В день перед последним рывком, Игорь сам пришел к нему. Митя тогда задумчиво подпирал подбородок рукой и размытым взглядом наблюдал за тем, как Катамаранов к нему подходит. Было видно, что он слегка подвыпил, но Жилин не думал, что может винить его за это в такое время.

— Товарищ командир, — сказал Игорь, подсаживаясь на край стола Мити.

Митя кивнул, впираясь взглядом в разложенную карту на столе, каждую линию которой он уже знал, кажется, наизусть.

— Мы победим, — взгляд Катамаранова смягчился. Он криво улыбнулся, а сам потянулся за дротиком, который лежал рядом с ладонью Жилина.

Мите лишь оставалось наблюдать за тем, как Игорь втыкает алый дротик в самый центр карты — там, где было жирным красным цветом обведено логово противника.

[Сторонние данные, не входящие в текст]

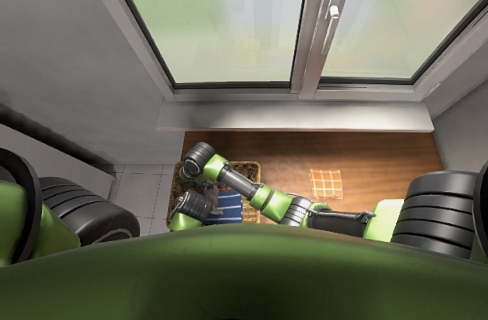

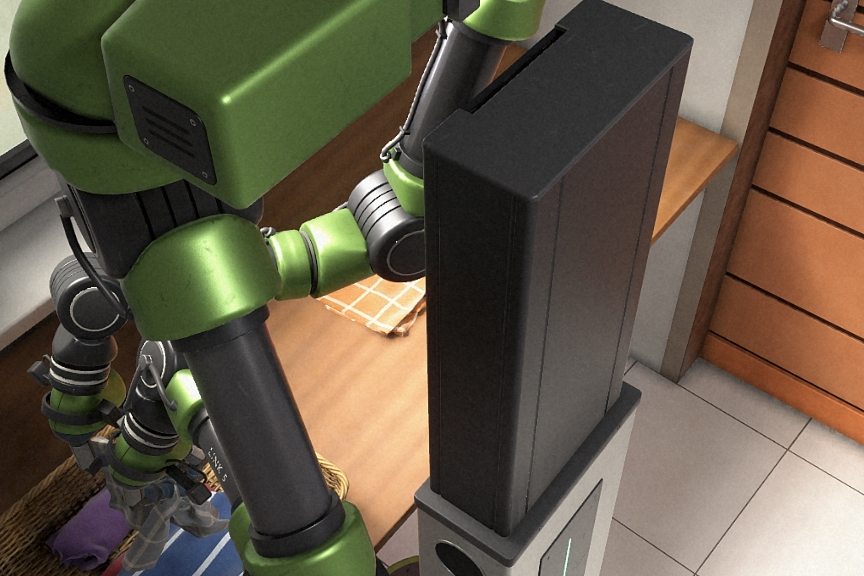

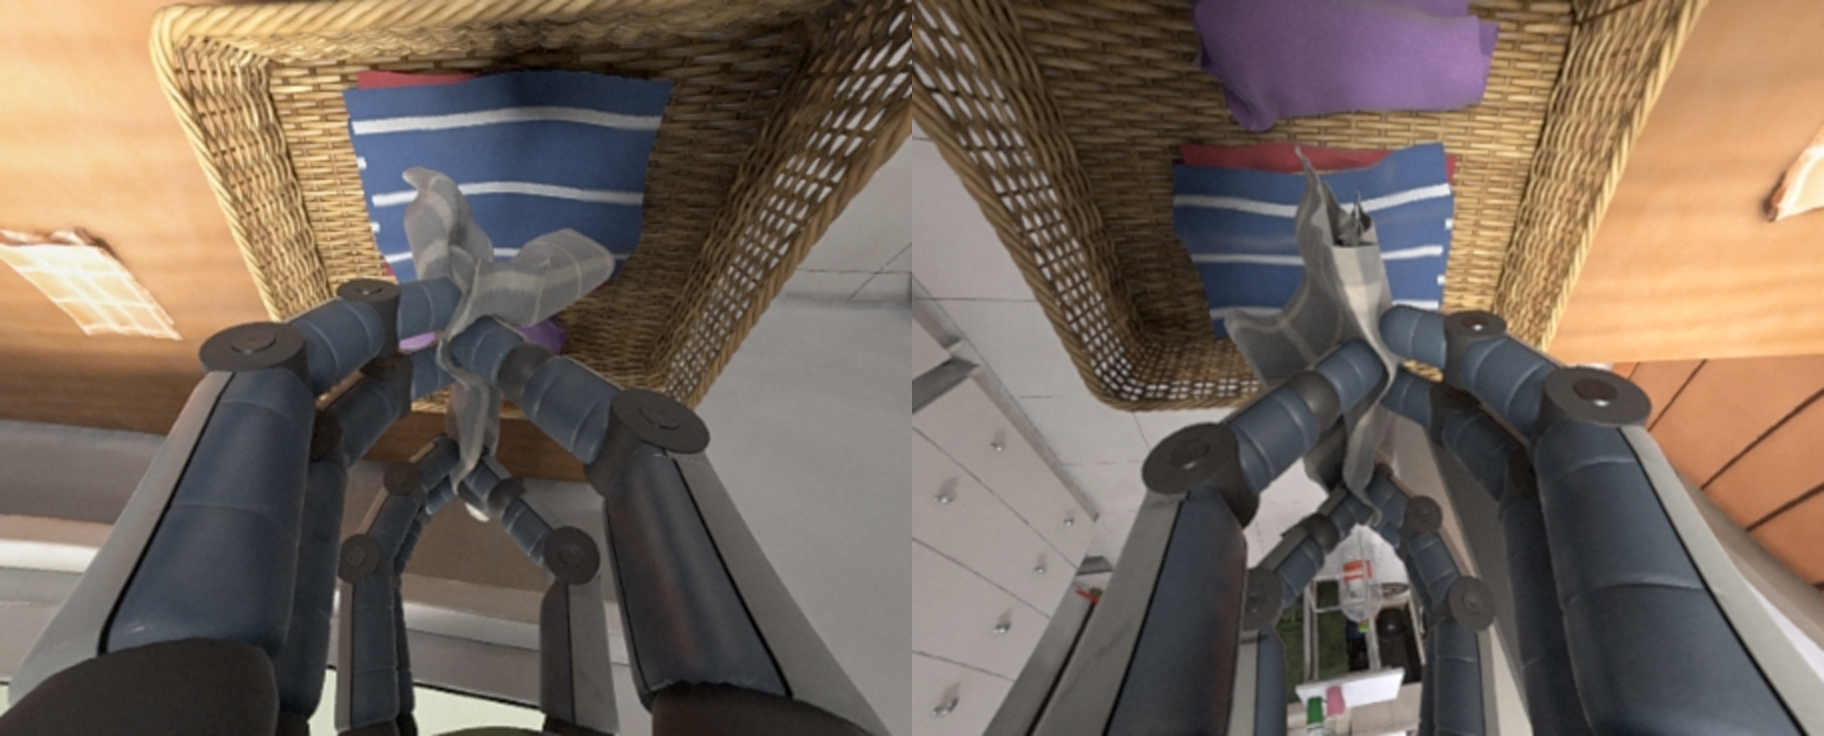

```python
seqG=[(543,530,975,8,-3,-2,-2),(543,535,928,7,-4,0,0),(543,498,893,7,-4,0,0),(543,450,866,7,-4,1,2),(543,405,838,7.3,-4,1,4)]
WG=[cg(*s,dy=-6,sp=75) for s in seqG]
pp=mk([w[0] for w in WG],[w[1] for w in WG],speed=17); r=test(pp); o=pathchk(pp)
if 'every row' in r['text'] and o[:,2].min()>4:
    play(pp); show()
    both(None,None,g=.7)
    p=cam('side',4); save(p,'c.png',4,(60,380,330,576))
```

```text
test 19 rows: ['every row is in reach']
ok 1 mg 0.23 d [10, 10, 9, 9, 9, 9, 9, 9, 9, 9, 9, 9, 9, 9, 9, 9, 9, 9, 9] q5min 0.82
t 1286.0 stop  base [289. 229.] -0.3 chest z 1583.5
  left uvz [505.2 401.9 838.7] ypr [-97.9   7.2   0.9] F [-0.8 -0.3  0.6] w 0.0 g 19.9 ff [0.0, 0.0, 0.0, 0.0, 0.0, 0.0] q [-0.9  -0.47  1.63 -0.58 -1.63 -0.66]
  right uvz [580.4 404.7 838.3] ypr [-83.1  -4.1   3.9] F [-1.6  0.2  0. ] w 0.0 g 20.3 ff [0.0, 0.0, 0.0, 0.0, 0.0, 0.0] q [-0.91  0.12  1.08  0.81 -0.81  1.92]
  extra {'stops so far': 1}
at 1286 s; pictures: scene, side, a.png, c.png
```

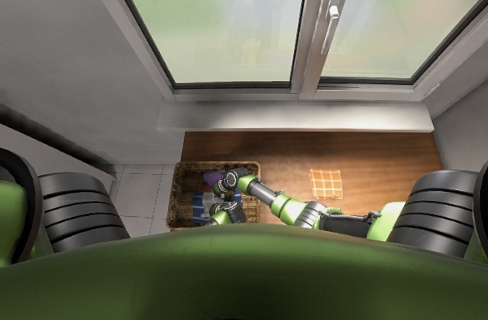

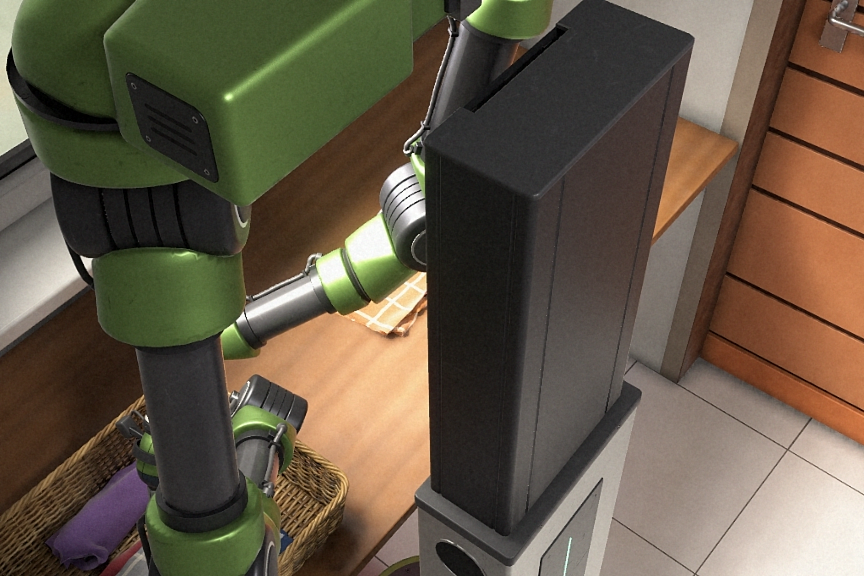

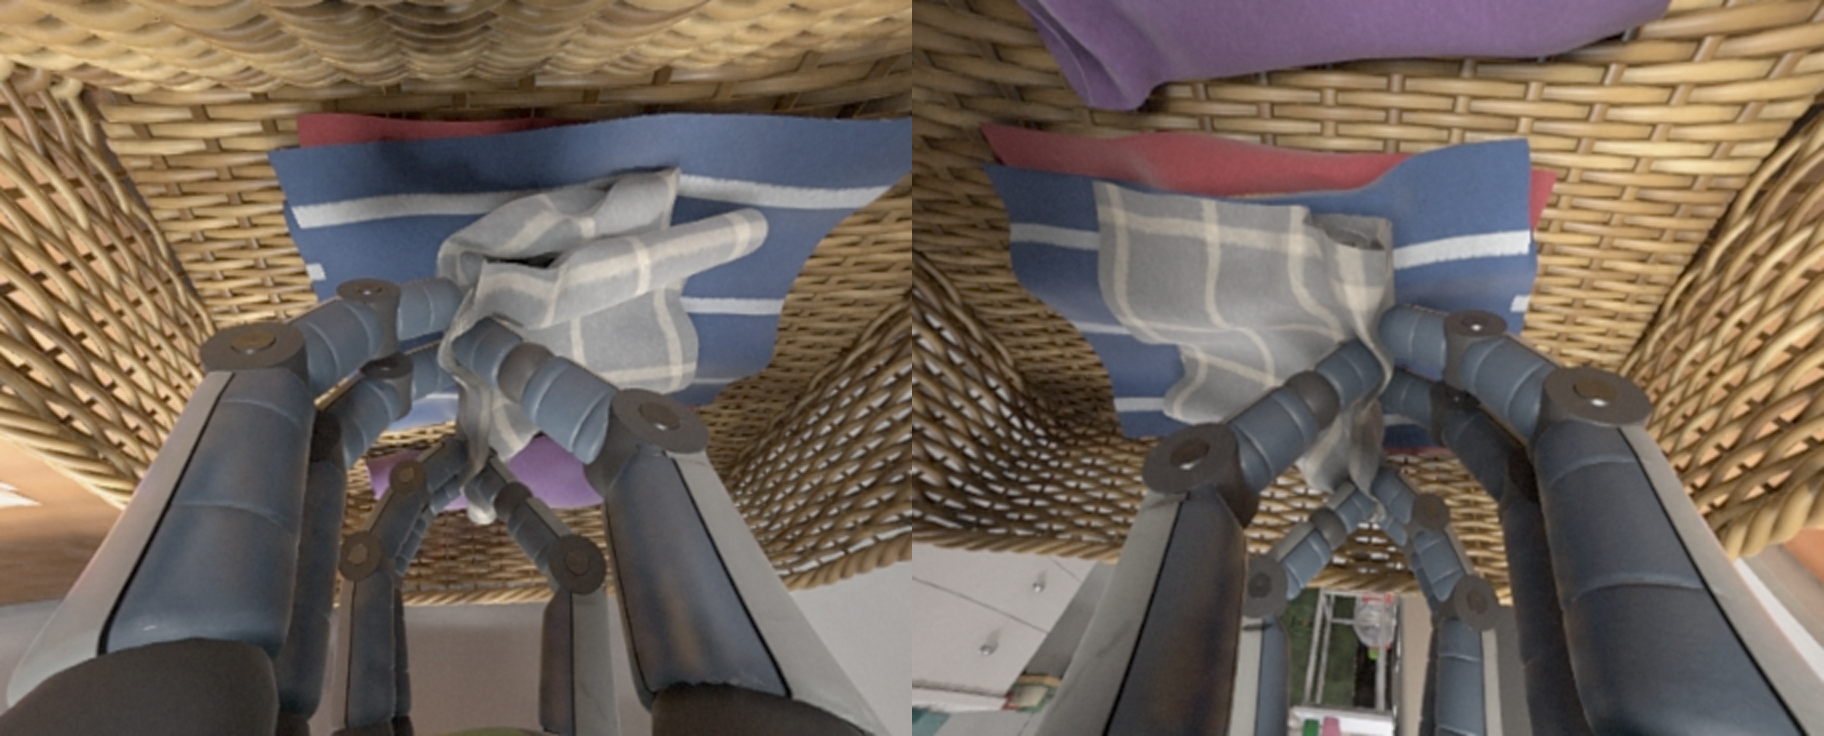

Победа далась им непросто. Выжили тогда немногие. Из взвода, в котором состояло около тридцати человек, едва осталось пятеро к окончанию войны.

***

Митя напряженно, отчаянно курил в больнице. Его побитый взгляд бегал по белым стенам, а сам он, который, вроде бы, должен был праздновать долгожданную победу, только смотрел в пол и едва слышал окружающих людей.

Жилин не знал, сколько провел тут времени. Рядом с ним сидели все выжившие ребята и преданно ждали, когда перед ними откроется дверь и выйдет хирург.

Спустя пару часов дверь открыли. Митю как будто подкинуло с места, он до боли закусил костяшки и с мольбой и надеждой во взгляде спросил единственное, что билось в уме:

— Выжил?

Хирург, коим был старый седовласый мужчина, вздохнул тяжело, посмотрел ласково и понимающе — так, как умеют только врачи — и кивнул. Митя вздрогнул, моргнул и почувствовал, как гора падает с его плеч. Он сам обессилено упал на лавку, протирая свои красные, воспаленные глаза, а ребята, сидевшие рядом, все еще в форме, с оружием, перепачканные в крови и грязи, радостно улыбались, пихая друг друга в плечи и поглядывая на их командира.

Хирург посмотрел на Жилина, потрепал его за волосы, будто родного сына, и кивком пригласил в палату. Митя посмотрел на него самым благодарным взглядом, прошептал тихое, понятное без слов «спасибо» и зашел в комнату, оставив весь свой взвод позади.

Он тогда еще долго просидел, вглядываясь в болезненные, худые черты лица Игоря и думал, думал о том, как же чертовски боялся потерять этого несуразного паренька, который ему приглянулся с самой первой тренировки.

Митя смеялся и беззвучно плакал, вспоминая дни, когда все были живы.

Момент, когда Катамаранов порывисто задышал и открыл глаза, стал той самой вещью, давшей четко и предельно ясно понять командиру, за что он воевал.

Митя упал тогда Игорю в плечо, обнял любовно и тихо прошептал:

— Глупый-глупый, зачем же ты туда пошел. Ты же знал, Горь, ты прекрасно знал, что там враги сидят. Ты же знал, что не сможешь спасти нашего. Нужно было договориться — я это и должен был сделать по плану, — а не бежать с гранатой наперевес… Горя, какой же ты идиот, Горь, — Жилин гладил Катамаранова по темным волосам и позорно всхлипывал тому в шею.

Игорь же лишь посмотрел в потолок, накрыл руку Мити своей и сжал крепко-крепко.

— О-они тебя и ж-ждали, — тихим, хриплым голосом ответил Игорь. — Если б-бы ты пошел, они б шант-шантажировать начали. Мить, я тебя спасти хо-хотел, М-мить.

Жилин тяжело вздохнул, привстал, да посмотрел в слишком умные, слишком взрослые не по годам глаза Катамаранова. Он поджал губы и осторожно, со всей нежностью, которая только могла быть в командире, поцеловал Игоря. Катамаранов улыбнулся и почувствовал, как щиплют раны на лице слезы, которые скатывались с щек Жилина.

Только тогда, в этой больничной палате, пропахшей насквозь спиртом и горечью, когда Митя целовал живого Игоря, он смог наконец сказать хотя бы самому себе, что они и вправду победили.